La location-gérance ne porte pas sur une idée d’activité, mais sur un ensemble déjà exploitable. Parmi les fonds éligibles, on retrouve le fonds de commerce et le fonds artisanal, à condition qu’ils rassemblent des moyens concrets pour accueillir une clientèle, produire du chiffre d’affaires et poursuivre une exploitation sans transfert de propriété.

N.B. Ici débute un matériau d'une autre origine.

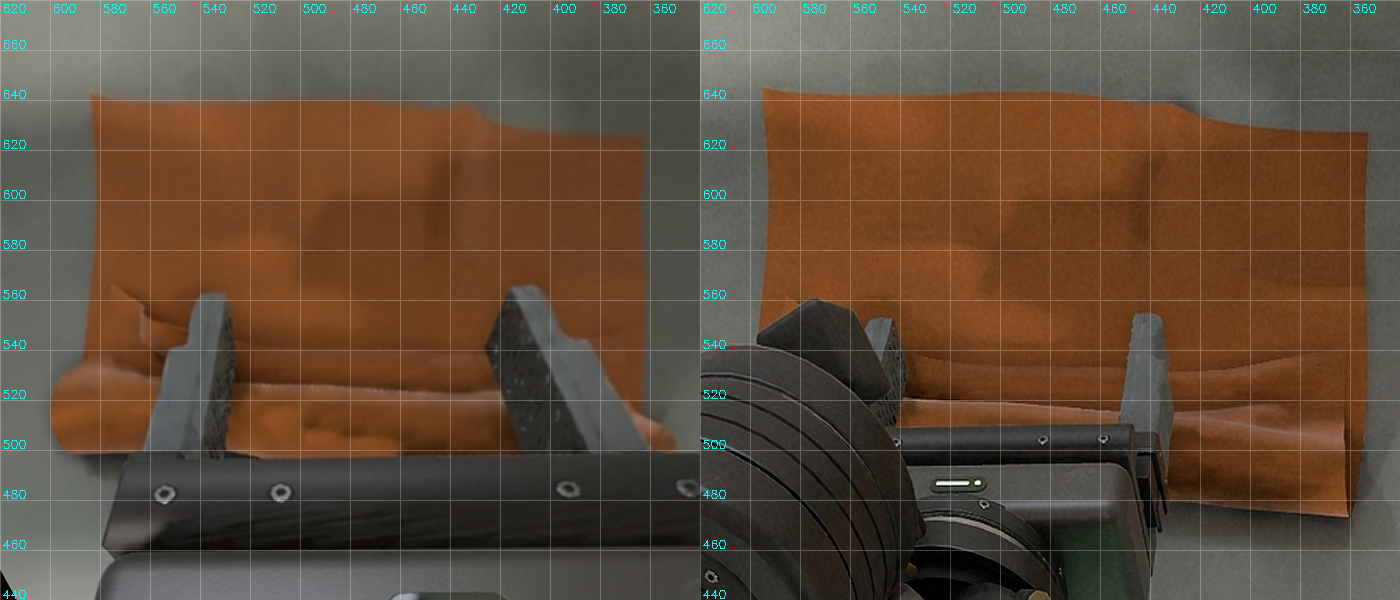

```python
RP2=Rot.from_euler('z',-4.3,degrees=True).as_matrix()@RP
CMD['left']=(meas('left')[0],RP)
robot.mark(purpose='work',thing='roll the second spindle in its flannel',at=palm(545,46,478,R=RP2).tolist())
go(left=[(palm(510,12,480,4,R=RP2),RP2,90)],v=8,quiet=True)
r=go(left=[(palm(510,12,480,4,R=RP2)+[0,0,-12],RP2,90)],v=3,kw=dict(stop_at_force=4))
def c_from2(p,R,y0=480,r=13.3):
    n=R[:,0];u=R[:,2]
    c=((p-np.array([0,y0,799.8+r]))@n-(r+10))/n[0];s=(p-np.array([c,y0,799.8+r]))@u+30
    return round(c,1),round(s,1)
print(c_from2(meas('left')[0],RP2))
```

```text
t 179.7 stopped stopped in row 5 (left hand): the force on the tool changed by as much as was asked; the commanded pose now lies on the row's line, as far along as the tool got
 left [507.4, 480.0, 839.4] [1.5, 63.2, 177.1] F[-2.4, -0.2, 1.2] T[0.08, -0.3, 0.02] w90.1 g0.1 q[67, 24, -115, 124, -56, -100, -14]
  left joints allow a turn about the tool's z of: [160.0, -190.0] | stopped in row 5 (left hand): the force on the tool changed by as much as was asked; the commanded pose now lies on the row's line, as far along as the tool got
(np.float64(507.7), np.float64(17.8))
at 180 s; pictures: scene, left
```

Le contrat doit préciser ce qui est remis au locataire-gérant et ce qui reste exclu, car une activité commerciale réglementée ou un établissement artisanal soumis à qualification appelle plus de vérifications. Bail des locaux, licence de débit de boissons, normes sanitaires, assurances, autorisations administratives et état du matériel dessinent le périmètre réel du montage, loin d’un simple accord de principe.
Le fonds de commerce repose sur une clientèle identifiable
Un fonds de commerce vaut par sa capacité à attirer et conserver des clients. La clientèle commerciale, l’enseigne, le nom commercial, les équipements et les contrats utiles forment un tout cohérent, que le locataire-gérant exploite à ses risques, sans devenir propriétaire du fonds.

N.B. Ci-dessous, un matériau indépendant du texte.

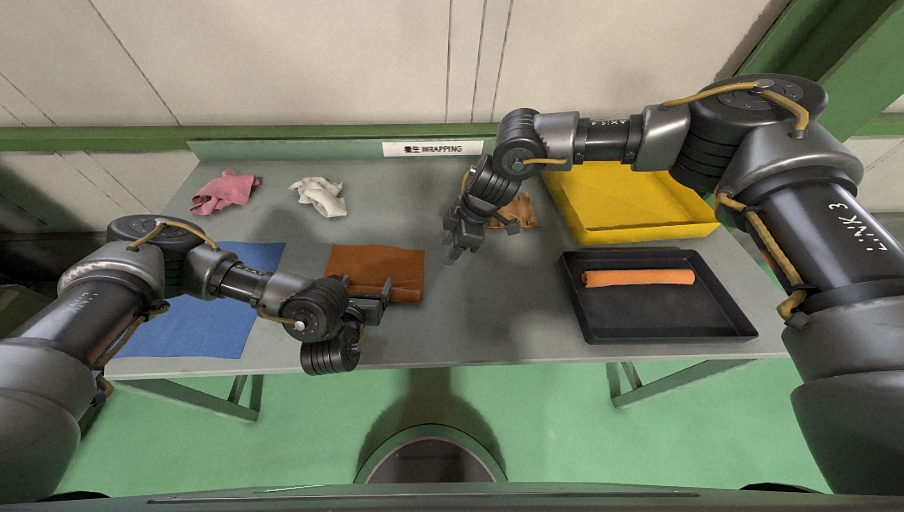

Le droit au bail joue un rôle décisif lorsque l’activité dépend d’un emplacement précis, par exemple une boulangerie de quartier ou un restaurant près d’une gare. Si le bail interdit la gérance libre ou impose l’accord du bailleur des murs, le contrat doit traiter ce point avant toute mise en exploitation.
Le fonds artisanal obéit à une logique proche
Un fonds artisanal peut aussi être confié en location-gérance lorsqu’il dispose d’une clientèle, d’un matériel adapté et d’une organisation transmissible. Atelier de réparation, salon de coiffure, entreprise de plomberie ou boulangerie artisanale peuvent entrer dans ce cadre si l’exploitation ne dépend pas seulement de la personne du propriétaire.

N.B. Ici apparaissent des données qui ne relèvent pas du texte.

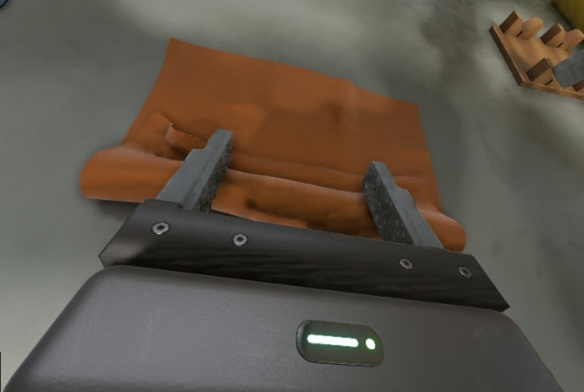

La qualification professionnelle, les assurances, les normes d’hygiène et l’entretien des outils pèsent alors dans l’équilibre du contrat. Pour une activité artisanale, la qualité du geste technique protège directement la réputation du fonds ; une clause peut donc encadrer les méthodes de travail, les horaires, l’usage du nom commercial et la conservation du matériel.
Le bailleur conserve la propriété, mais pas la gestion quotidienne
Le propriétaire du fonds garde la titularité juridique de ses éléments : clientèle, enseigne, droit au bail, matériel, licences ou autorisations. La location-gérance organise ainsi une conservation du fonds sans vente ni transmission de propriété. Le bailleur accorde l’usage économique du fonds, tandis que l’exploitant agit pour son propre compte, avec ses méthodes et ses risques commerciaux.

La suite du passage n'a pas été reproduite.